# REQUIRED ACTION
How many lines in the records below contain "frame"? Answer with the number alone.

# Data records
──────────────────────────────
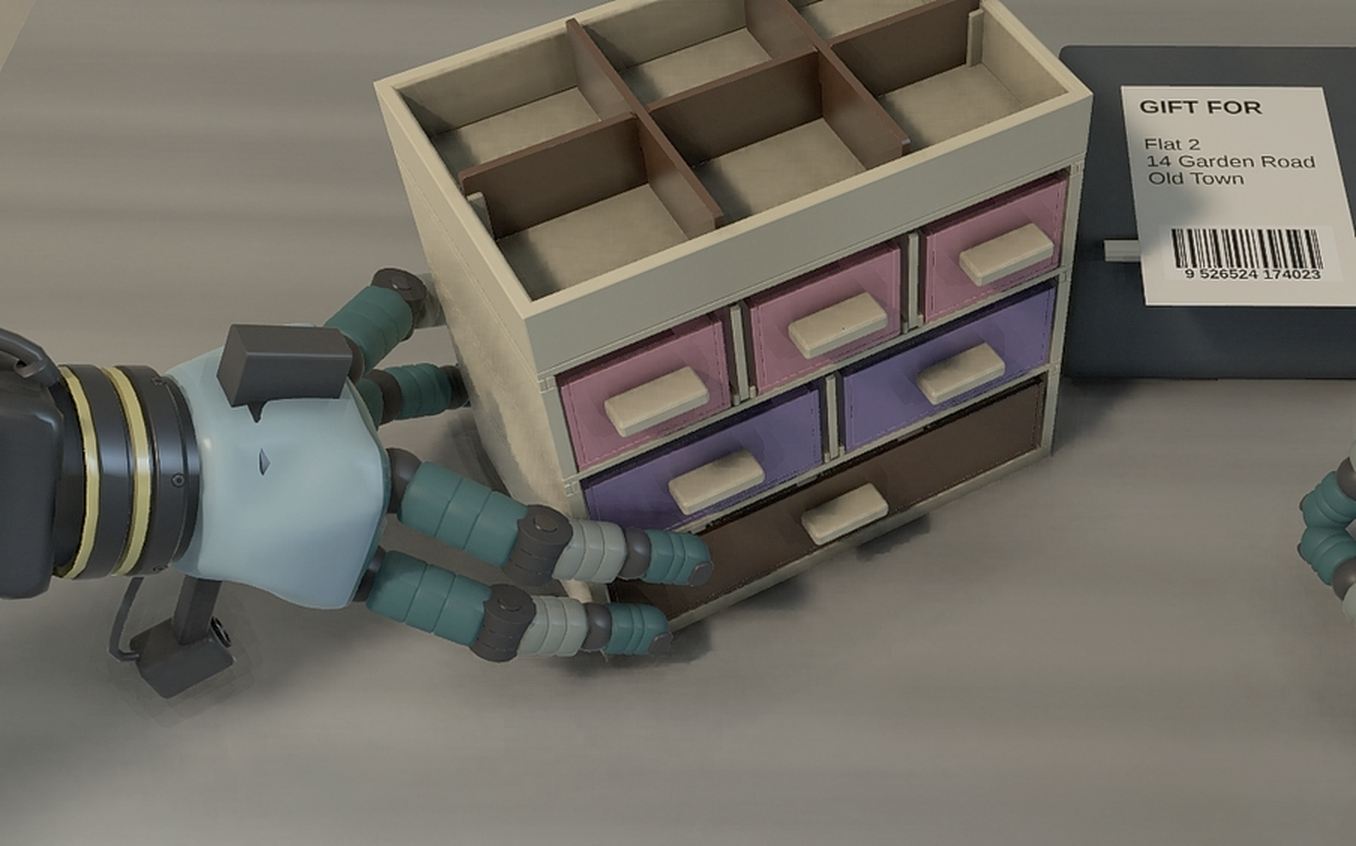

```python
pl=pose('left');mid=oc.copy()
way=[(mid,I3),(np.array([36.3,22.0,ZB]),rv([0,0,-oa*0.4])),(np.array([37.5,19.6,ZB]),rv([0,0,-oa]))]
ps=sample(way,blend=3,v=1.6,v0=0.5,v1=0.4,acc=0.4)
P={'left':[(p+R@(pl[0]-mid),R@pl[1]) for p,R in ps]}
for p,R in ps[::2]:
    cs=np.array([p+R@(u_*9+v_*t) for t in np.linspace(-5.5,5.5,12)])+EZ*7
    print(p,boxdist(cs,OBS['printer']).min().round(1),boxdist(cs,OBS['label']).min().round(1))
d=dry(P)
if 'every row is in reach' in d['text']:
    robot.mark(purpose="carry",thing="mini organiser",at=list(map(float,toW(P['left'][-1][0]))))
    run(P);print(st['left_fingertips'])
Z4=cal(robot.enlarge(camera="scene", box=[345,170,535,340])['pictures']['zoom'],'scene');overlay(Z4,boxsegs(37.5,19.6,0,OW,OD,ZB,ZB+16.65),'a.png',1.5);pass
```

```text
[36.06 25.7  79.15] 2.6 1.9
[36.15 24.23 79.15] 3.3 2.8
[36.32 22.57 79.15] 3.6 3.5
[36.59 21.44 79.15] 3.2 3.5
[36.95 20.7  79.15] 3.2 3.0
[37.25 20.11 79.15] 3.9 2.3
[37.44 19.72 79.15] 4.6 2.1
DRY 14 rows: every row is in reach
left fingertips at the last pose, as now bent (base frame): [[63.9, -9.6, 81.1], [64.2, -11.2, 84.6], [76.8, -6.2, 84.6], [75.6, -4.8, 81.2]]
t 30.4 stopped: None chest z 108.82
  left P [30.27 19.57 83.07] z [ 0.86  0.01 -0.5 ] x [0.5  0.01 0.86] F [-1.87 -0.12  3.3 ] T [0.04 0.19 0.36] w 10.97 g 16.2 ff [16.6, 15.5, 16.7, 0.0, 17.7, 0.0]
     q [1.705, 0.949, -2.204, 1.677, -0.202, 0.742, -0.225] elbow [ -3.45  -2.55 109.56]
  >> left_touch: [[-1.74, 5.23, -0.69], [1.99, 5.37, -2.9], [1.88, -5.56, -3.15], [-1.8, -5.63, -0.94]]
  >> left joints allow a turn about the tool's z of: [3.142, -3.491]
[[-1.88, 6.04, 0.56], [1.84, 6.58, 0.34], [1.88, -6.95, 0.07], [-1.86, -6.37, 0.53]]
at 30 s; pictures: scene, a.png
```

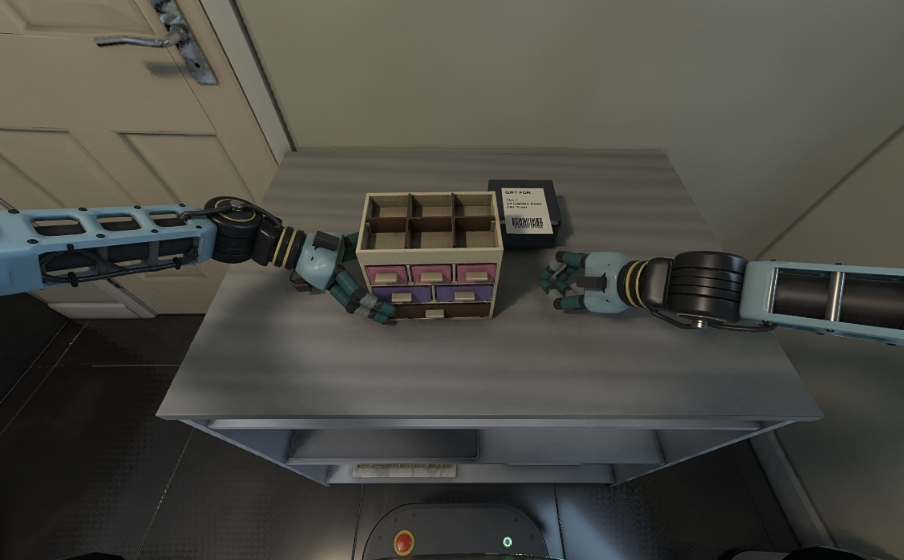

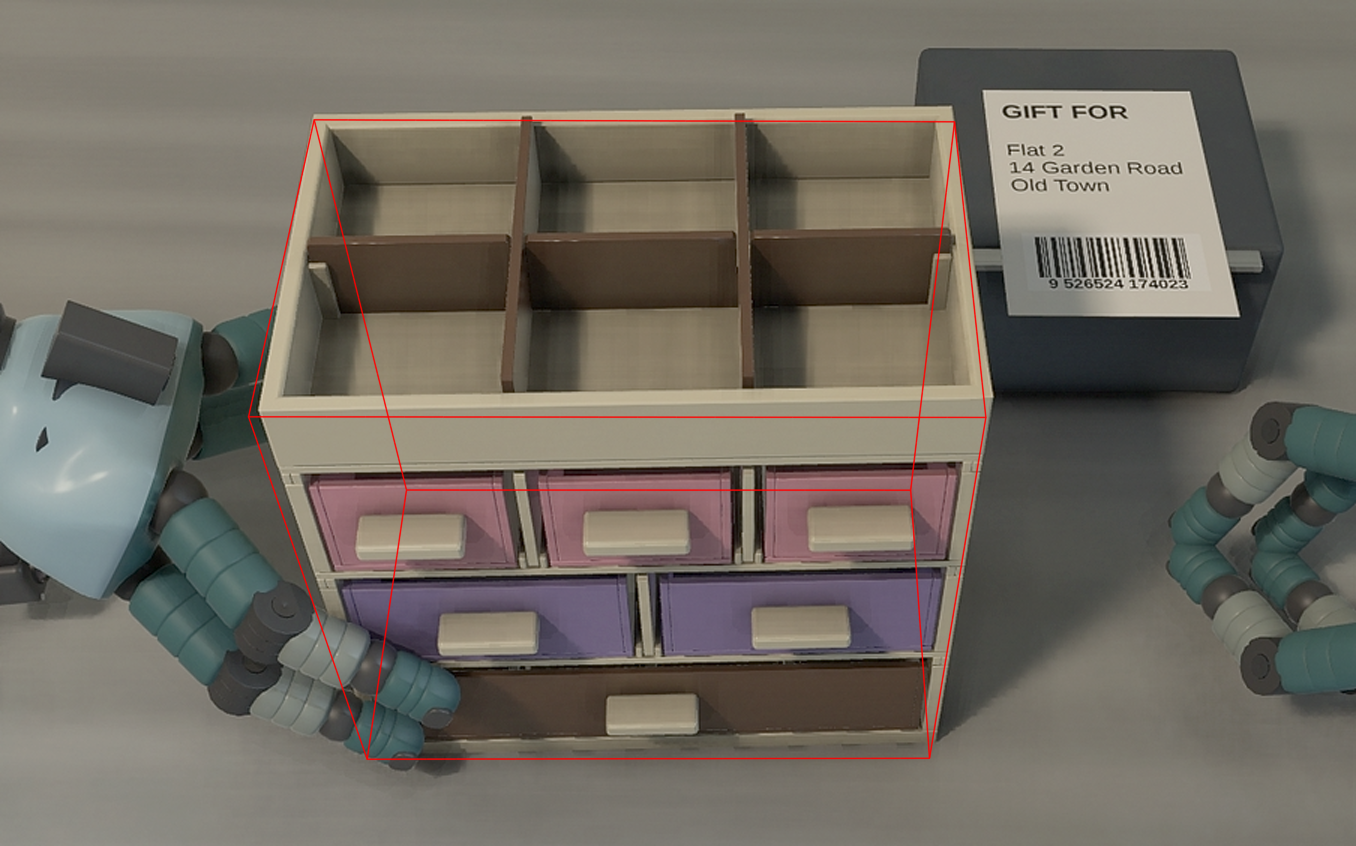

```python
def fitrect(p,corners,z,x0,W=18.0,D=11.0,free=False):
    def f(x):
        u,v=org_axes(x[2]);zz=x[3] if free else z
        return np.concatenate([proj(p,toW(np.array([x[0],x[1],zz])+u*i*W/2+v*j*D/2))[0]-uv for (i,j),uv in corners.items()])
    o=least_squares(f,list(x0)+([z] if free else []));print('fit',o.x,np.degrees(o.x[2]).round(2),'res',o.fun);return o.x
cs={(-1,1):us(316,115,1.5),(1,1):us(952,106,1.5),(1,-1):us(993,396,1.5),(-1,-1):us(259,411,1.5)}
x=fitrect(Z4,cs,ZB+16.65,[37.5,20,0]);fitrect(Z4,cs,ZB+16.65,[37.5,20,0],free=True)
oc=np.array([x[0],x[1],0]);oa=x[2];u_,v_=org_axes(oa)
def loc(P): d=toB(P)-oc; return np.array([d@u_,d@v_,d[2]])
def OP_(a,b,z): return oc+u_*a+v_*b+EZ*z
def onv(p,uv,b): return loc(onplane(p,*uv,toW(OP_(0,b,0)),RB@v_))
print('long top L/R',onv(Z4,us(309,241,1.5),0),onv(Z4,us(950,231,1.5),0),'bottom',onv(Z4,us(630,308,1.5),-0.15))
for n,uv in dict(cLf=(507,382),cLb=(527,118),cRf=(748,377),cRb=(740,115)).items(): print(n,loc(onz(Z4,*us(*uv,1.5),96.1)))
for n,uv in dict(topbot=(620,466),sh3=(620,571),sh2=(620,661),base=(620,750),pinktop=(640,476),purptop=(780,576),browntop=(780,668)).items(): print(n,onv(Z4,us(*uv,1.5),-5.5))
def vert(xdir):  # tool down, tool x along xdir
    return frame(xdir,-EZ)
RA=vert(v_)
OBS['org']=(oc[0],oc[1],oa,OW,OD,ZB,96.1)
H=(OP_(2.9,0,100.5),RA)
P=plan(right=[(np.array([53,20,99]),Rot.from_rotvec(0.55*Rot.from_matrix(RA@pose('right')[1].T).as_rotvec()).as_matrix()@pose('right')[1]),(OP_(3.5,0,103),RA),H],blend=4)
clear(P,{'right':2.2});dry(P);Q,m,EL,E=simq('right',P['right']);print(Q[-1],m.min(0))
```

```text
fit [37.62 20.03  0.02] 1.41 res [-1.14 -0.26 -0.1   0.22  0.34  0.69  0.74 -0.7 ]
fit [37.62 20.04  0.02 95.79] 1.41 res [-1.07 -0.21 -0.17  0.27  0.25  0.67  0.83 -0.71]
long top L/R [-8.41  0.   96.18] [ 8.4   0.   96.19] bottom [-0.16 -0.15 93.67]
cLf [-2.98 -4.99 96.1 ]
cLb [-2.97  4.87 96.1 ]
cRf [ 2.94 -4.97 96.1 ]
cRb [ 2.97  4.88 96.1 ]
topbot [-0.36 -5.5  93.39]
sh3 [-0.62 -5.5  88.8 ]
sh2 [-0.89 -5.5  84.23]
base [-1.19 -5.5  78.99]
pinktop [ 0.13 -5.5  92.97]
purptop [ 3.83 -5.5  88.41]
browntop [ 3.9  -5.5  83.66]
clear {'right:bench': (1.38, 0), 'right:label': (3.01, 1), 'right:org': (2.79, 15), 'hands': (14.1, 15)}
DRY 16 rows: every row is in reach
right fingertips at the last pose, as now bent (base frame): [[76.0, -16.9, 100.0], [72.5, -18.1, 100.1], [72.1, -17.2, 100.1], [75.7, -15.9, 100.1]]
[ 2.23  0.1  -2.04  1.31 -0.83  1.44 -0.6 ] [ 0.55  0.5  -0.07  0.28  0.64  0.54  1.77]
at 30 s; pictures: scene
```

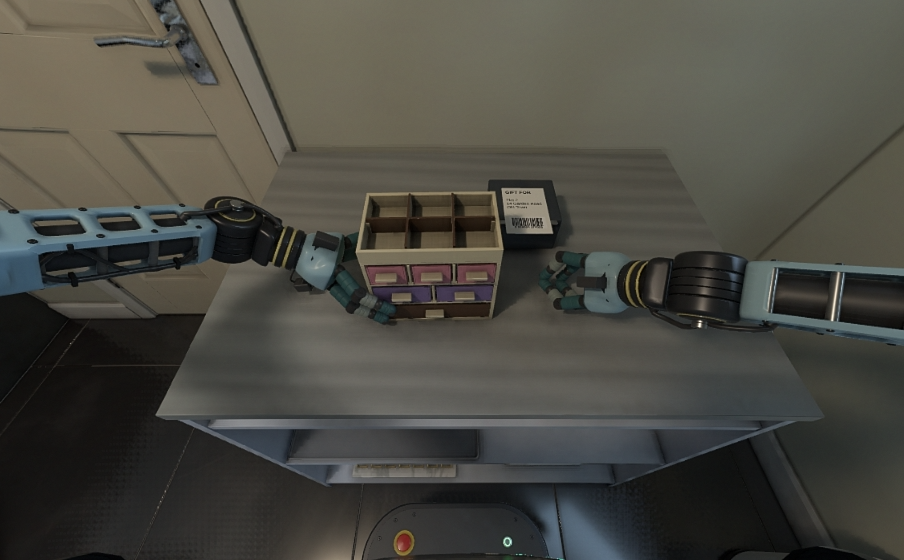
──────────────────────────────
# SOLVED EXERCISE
3